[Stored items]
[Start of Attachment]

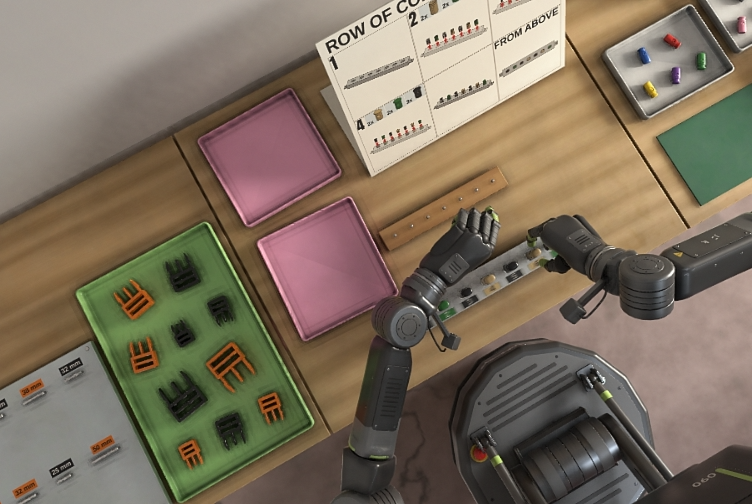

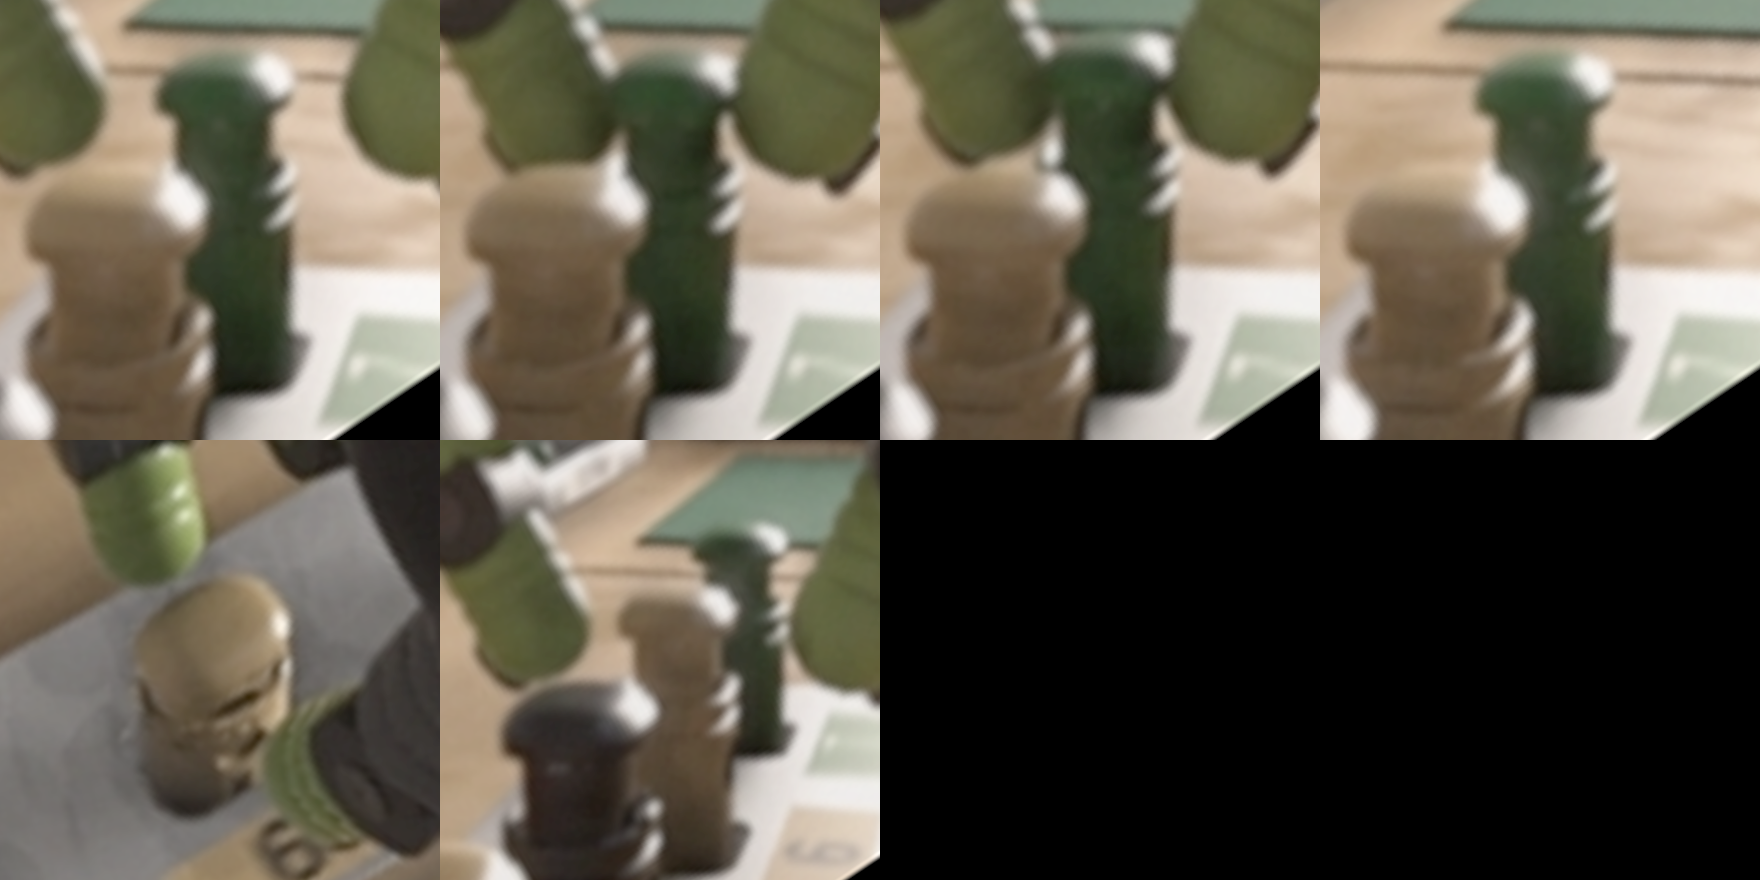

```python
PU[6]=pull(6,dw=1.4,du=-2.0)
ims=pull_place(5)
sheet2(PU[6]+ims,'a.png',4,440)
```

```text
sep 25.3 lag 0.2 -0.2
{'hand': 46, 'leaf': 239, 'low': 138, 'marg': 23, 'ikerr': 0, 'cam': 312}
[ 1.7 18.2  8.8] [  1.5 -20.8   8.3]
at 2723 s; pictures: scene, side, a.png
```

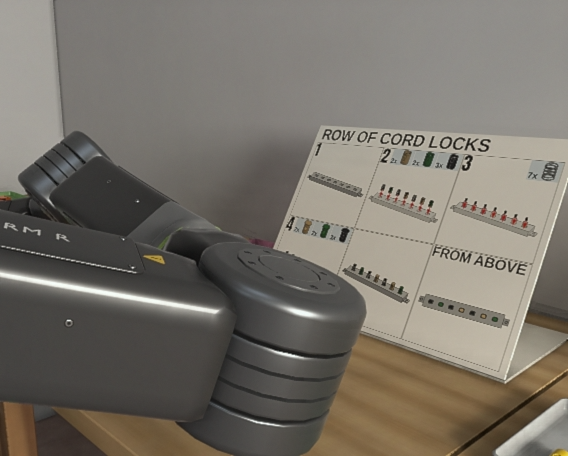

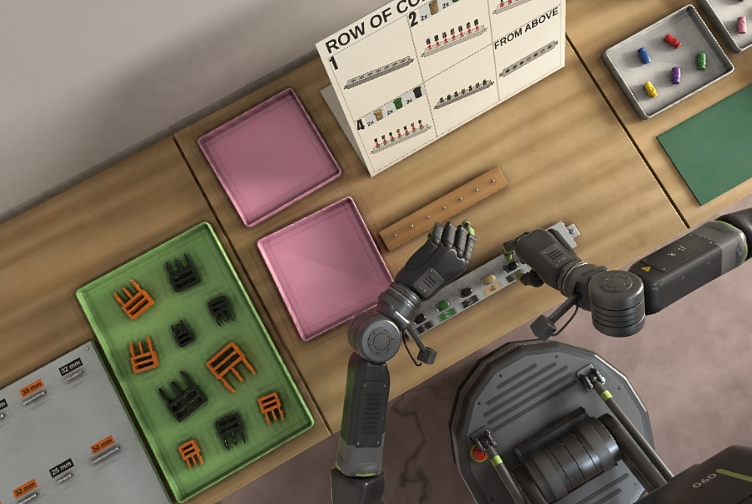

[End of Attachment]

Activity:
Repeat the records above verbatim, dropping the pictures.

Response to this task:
```python
PU[6]=pull(6,dw=1.4,du=-2.0)
ims=pull_place(5)
sheet2(PU[6]+ims,'a.png',4,440)
```

```text
sep 25.3 lag 0.2 -0.2
{'hand': 46, 'leaf': 239, 'low': 138, 'marg': 23, 'ikerr': 0, 'cam': 312}
[ 1.7 18.2  8.8] [  1.5 -20.8   8.3]
at 2723 s; pictures: scene, side, a.png
```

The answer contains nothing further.